The observatory also continues to track widely circulated controversial narratives throughout the 2020 election. The goal is to assess the public’s awareness of them, the extent to which they are believed and whether someone’s political leaning is related to their vulnerability to these narratives. In a recent survey, the observatory found that large segments of the population have encountered unsupported narratives through media exposure and find them plausible.

“More than 45 percent of survey respondents thought that mail-in ballots cause voter fraud, and a similar percentage believe that Joe Biden is cognitively compromised,” said Betsi Grabe, professor in The Media School and associate director of the observatory. “Of particular concern is that the Department of Homeland Security found that Russia is amplifying false narratives about voter fraud in the upcoming presidential election and seeding disinformation about former Vice President Joe Biden’s mental health.”

The study was conducted in late August and early September.

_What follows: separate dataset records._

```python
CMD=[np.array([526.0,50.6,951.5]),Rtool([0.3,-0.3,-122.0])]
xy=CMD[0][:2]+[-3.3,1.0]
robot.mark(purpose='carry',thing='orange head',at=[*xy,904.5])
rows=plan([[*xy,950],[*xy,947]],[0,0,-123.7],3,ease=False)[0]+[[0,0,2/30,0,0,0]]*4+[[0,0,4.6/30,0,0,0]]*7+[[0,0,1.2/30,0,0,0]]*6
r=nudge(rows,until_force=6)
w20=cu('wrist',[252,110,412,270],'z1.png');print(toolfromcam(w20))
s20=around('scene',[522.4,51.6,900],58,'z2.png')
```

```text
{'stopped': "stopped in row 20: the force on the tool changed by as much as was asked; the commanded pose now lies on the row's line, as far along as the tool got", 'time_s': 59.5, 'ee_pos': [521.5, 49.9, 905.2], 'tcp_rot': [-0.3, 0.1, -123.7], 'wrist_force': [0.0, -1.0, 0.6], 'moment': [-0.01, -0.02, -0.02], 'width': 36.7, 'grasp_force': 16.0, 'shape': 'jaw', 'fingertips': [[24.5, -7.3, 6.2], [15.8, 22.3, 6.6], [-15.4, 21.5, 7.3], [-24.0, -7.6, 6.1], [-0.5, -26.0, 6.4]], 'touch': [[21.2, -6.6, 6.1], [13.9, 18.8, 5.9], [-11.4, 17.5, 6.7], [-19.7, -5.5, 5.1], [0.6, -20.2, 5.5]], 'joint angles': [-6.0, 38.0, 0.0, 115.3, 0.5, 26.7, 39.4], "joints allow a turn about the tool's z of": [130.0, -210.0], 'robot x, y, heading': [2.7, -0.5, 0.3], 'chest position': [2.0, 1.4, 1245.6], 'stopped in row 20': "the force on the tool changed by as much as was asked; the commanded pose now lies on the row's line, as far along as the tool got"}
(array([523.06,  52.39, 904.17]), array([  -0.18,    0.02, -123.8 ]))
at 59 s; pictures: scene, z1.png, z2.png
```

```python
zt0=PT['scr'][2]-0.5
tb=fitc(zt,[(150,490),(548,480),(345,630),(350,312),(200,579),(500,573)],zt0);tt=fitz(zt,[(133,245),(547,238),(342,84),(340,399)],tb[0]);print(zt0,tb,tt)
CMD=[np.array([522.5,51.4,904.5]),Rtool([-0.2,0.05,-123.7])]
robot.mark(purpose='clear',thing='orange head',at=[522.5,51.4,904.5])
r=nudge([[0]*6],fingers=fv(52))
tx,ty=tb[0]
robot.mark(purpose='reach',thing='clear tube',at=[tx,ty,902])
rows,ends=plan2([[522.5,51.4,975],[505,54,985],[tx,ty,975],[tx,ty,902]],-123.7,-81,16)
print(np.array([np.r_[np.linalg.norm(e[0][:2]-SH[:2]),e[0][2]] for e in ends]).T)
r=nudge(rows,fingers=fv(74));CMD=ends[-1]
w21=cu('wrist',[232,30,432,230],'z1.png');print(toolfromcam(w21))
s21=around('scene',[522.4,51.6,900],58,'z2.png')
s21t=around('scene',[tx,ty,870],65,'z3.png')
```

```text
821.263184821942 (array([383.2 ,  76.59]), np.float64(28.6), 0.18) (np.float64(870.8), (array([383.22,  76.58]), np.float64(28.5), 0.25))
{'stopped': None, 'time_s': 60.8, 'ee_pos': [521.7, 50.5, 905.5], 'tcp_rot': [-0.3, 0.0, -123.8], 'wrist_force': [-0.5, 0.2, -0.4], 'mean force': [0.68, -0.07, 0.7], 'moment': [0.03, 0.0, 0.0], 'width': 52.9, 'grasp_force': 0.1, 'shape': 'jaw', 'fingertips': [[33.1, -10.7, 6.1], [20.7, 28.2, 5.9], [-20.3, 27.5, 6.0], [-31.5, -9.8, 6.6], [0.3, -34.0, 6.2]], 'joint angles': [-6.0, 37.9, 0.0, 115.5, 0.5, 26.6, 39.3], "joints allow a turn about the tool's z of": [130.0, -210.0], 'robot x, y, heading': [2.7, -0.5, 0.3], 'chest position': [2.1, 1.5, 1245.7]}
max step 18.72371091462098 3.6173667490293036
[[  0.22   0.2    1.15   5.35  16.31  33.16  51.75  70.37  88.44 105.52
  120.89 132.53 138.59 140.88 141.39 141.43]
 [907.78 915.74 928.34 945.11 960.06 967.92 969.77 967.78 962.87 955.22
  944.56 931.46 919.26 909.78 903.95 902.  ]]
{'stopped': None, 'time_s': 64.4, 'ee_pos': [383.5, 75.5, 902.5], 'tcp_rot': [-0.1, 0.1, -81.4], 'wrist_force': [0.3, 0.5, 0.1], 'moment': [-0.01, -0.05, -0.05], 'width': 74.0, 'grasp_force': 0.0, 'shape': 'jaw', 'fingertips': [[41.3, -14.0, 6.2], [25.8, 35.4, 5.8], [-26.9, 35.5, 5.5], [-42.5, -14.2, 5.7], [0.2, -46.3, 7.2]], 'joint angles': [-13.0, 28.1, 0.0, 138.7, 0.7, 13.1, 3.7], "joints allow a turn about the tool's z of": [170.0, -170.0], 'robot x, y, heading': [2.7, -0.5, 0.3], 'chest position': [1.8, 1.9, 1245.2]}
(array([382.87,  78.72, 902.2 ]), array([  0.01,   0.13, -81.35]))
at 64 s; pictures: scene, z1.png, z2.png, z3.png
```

The research team will run five more surveys during the course of the fall election season.

The Observatory on Social Media is a joint project of the IU Network Science Institute; the Center for Complex Networks and Systems Research at IU’s Luddy School of Informatics, Computing and Engineering; and The Media School at Indiana University, with support from the Office of the Vice Provost for Research at IU Bloomington. The Observatory’s work is funded in part through a grant from the John S. and James L. Knight Foundation, which has committed $50 million to support new research on the internet’s impact on our democracy.